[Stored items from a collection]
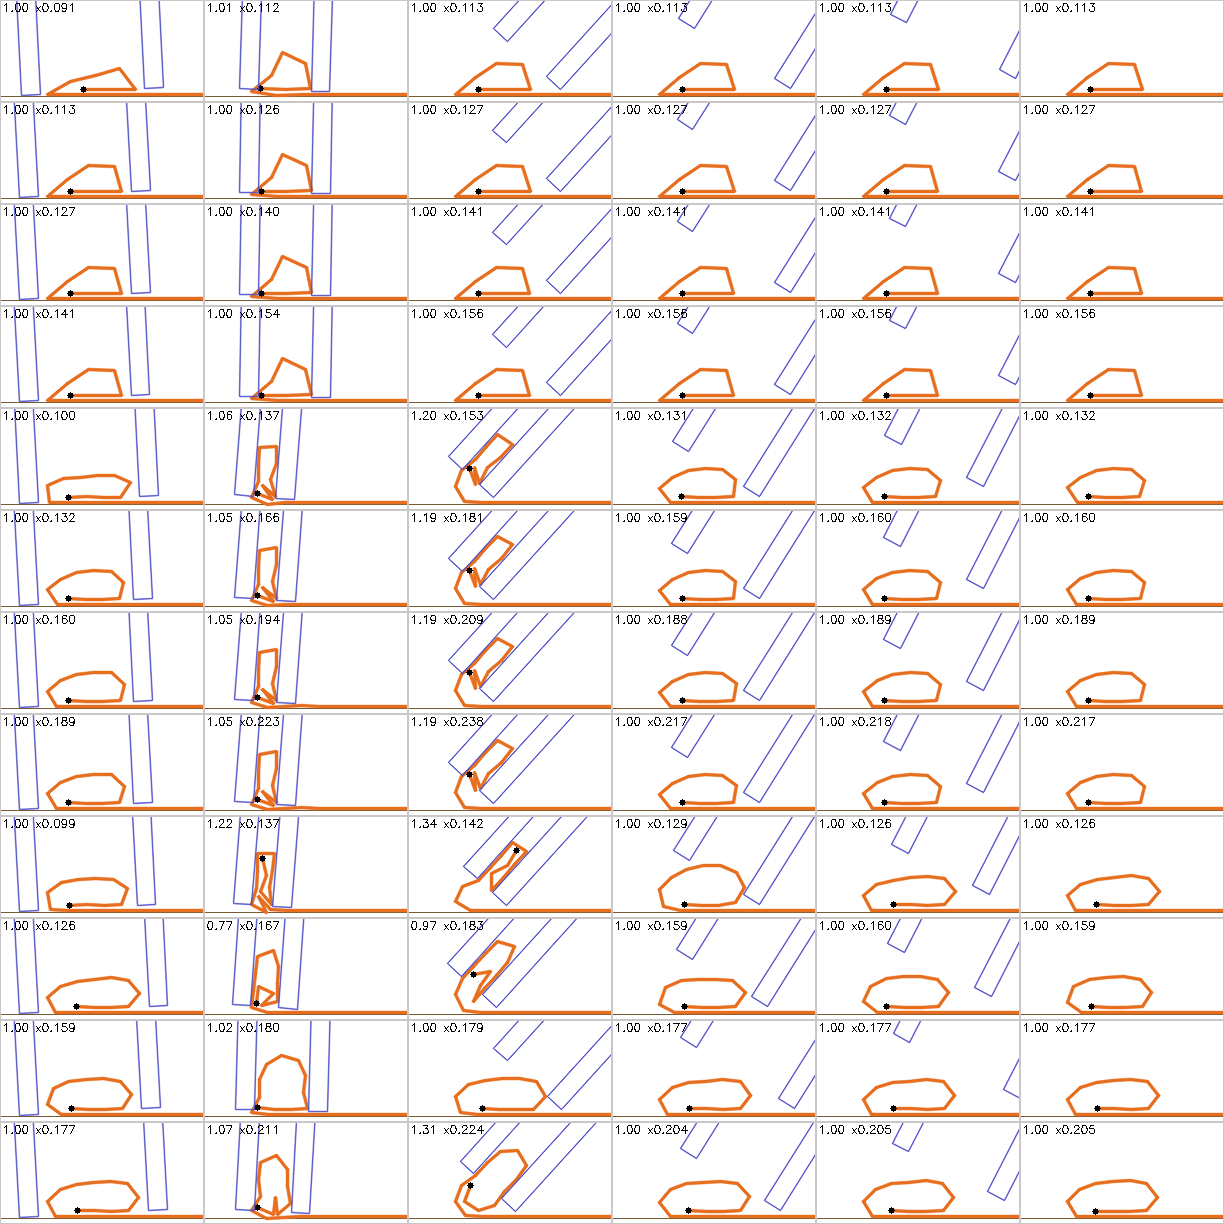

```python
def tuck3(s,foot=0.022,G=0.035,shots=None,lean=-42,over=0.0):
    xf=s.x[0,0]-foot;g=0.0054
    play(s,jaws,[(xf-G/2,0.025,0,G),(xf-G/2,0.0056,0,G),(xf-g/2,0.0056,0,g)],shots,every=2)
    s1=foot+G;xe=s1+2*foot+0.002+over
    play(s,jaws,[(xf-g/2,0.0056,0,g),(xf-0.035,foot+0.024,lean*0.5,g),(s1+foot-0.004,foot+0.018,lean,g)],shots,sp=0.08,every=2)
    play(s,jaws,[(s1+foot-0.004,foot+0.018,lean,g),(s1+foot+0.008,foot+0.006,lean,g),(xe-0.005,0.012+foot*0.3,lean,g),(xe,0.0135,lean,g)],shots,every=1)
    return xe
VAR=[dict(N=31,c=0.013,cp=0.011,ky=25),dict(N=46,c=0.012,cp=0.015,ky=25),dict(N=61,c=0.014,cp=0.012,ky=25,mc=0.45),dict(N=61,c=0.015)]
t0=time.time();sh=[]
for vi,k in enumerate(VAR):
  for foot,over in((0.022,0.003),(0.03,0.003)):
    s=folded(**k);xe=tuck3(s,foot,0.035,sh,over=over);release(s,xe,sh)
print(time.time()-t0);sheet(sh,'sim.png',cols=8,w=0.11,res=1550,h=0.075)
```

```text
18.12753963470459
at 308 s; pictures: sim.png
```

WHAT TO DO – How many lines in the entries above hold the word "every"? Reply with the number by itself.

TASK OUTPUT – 3